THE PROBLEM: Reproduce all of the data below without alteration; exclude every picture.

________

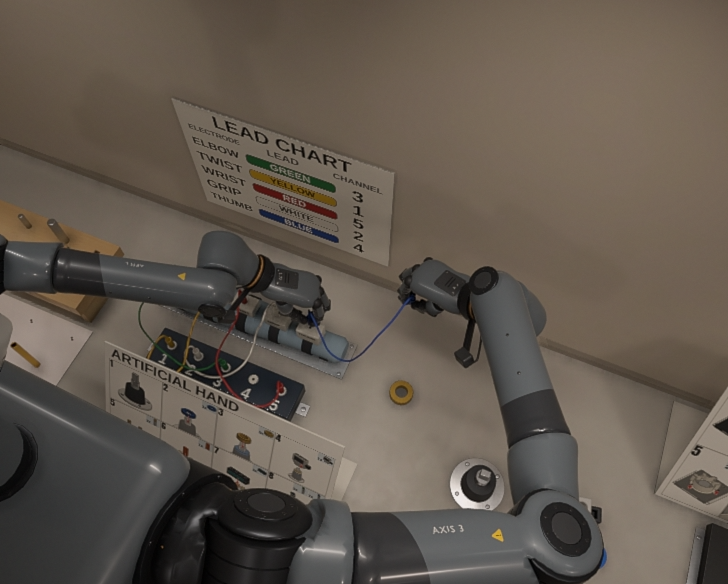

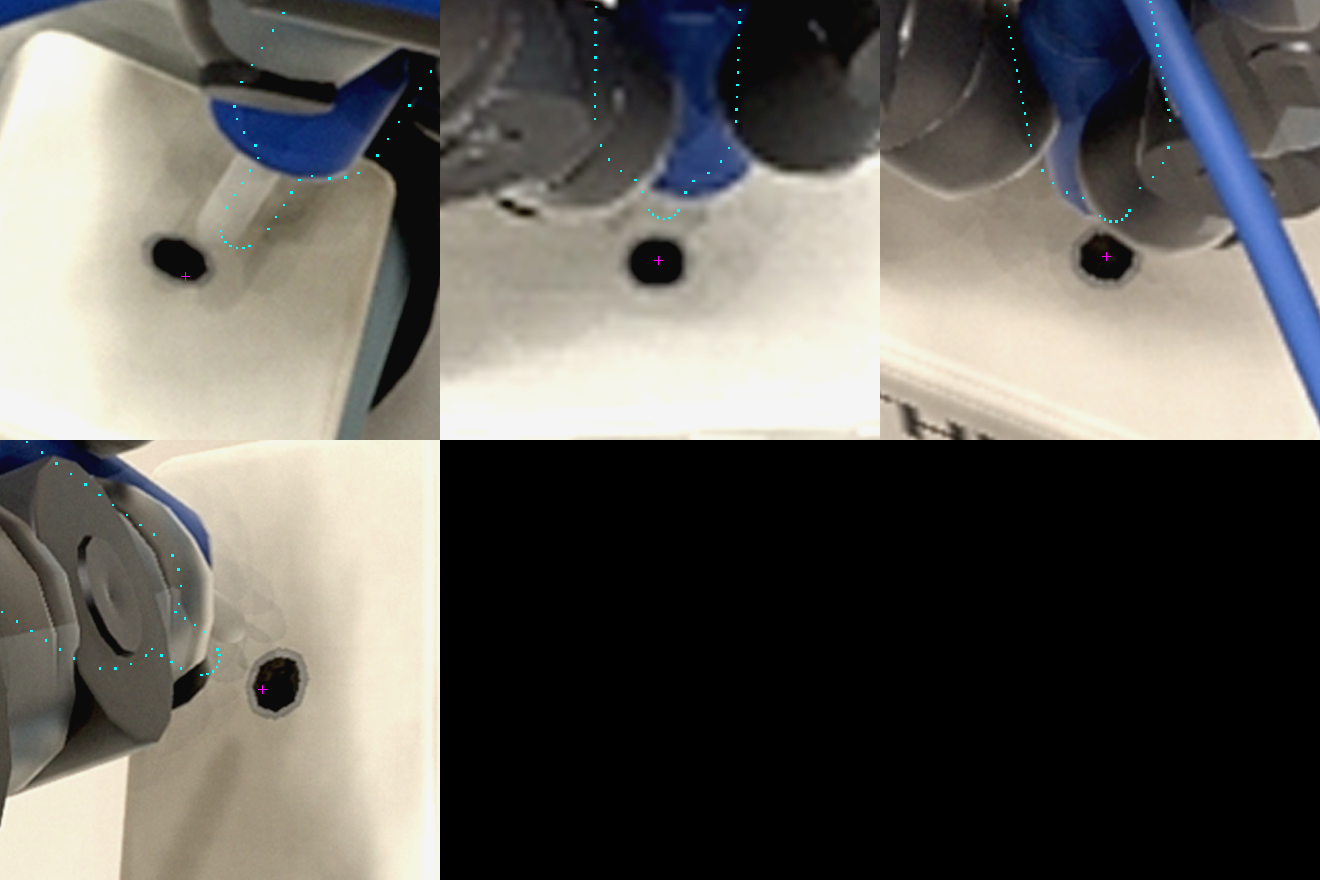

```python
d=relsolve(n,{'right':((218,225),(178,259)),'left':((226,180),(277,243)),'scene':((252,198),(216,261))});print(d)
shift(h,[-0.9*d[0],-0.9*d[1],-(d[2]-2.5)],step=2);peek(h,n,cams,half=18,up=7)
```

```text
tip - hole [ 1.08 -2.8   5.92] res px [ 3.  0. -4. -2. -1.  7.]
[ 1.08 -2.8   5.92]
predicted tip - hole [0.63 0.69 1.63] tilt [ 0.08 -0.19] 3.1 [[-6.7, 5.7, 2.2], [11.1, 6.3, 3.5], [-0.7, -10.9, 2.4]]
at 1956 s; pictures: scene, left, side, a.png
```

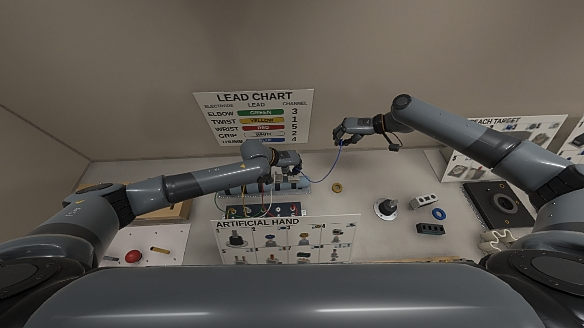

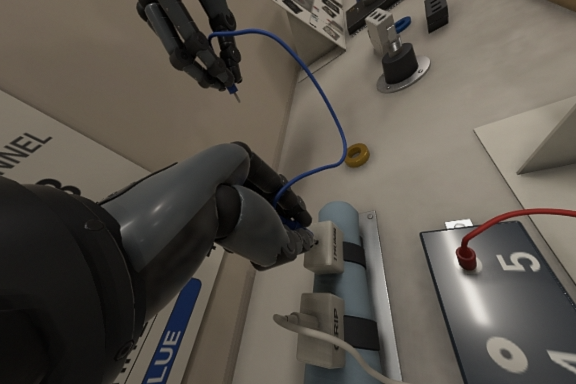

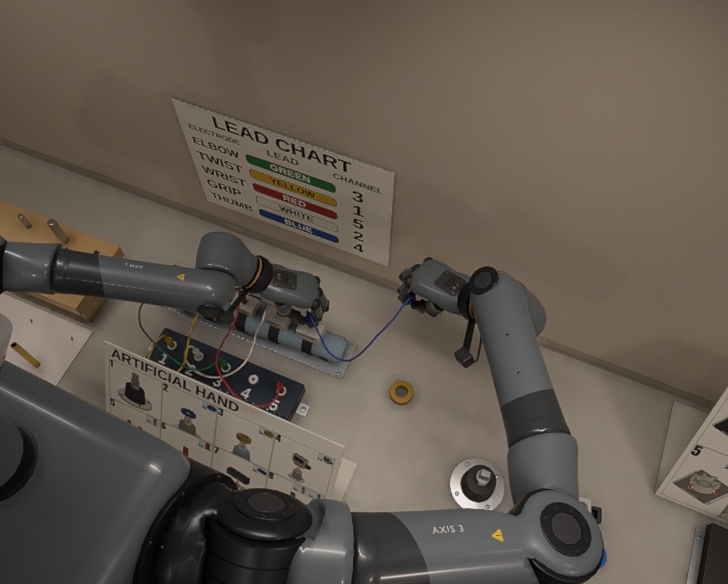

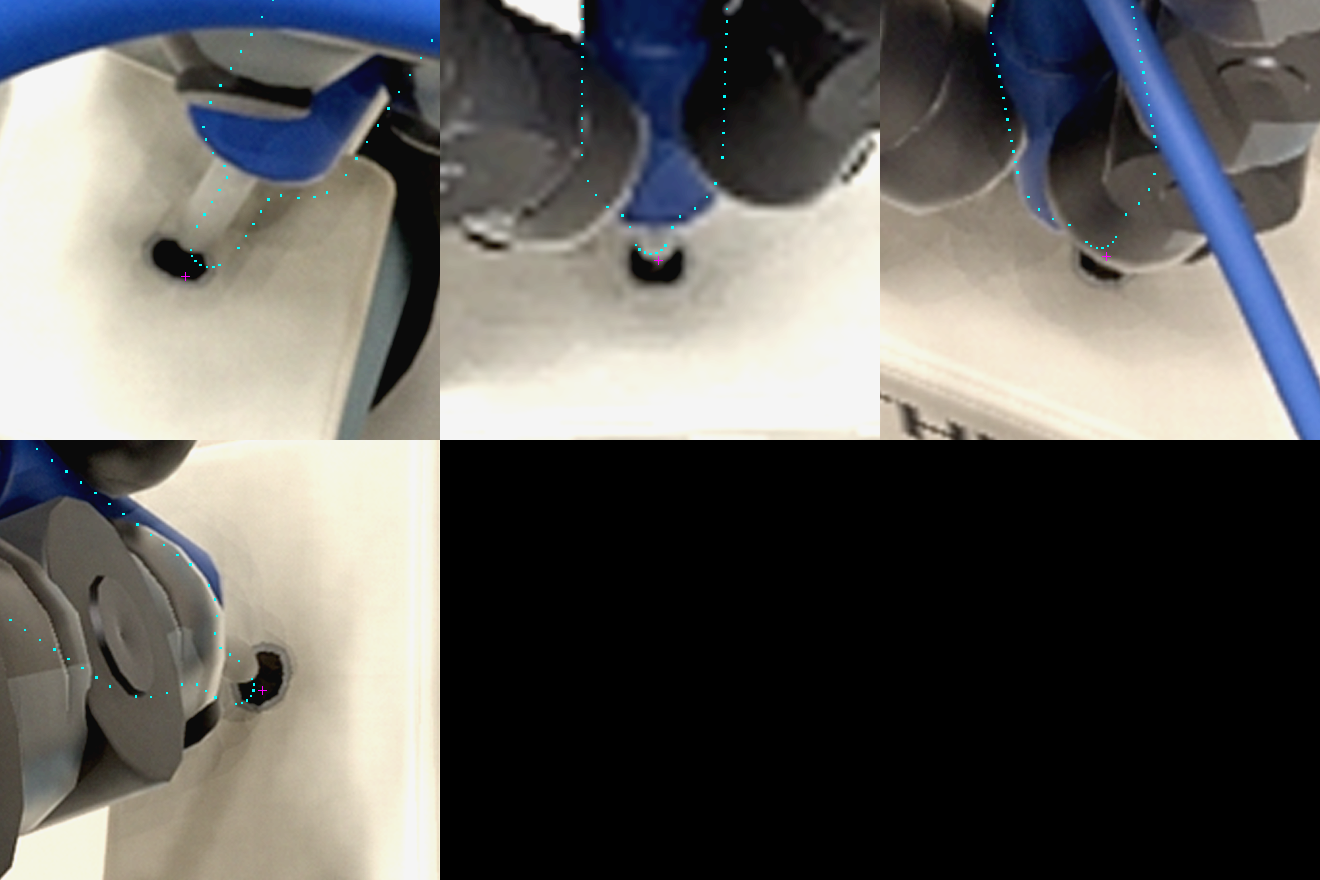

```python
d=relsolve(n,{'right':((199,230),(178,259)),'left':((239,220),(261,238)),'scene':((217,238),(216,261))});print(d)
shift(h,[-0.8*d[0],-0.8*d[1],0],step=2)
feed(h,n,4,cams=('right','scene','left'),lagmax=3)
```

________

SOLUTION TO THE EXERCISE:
```python
d=relsolve(n,{'right':((218,225),(178,259)),'left':((226,180),(277,243)),'scene':((252,198),(216,261))});print(d)
shift(h,[-0.9*d[0],-0.9*d[1],-(d[2]-2.5)],step=2);peek(h,n,cams,half=18,up=7)
```

```text
tip - hole [ 1.08 -2.8   5.92] res px [ 3.  0. -4. -2. -1.  7.]
[ 1.08 -2.8   5.92]
predicted tip - hole [0.63 0.69 1.63] tilt [ 0.08 -0.19] 3.1 [[-6.7, 5.7, 2.2], [11.1, 6.3, 3.5], [-0.7, -10.9, 2.4]]
at 1956 s; pictures: scene, left, side, a.png
```





```python
d=relsolve(n,{'right':((199,230),(178,259)),'left':((239,220),(261,238)),'scene':((217,238),(216,261))});print(d)
shift(h,[-0.8*d[0],-0.8*d[1],0],step=2)
feed(h,n,4,cams=('right','scene','left'),lagmax=3)
```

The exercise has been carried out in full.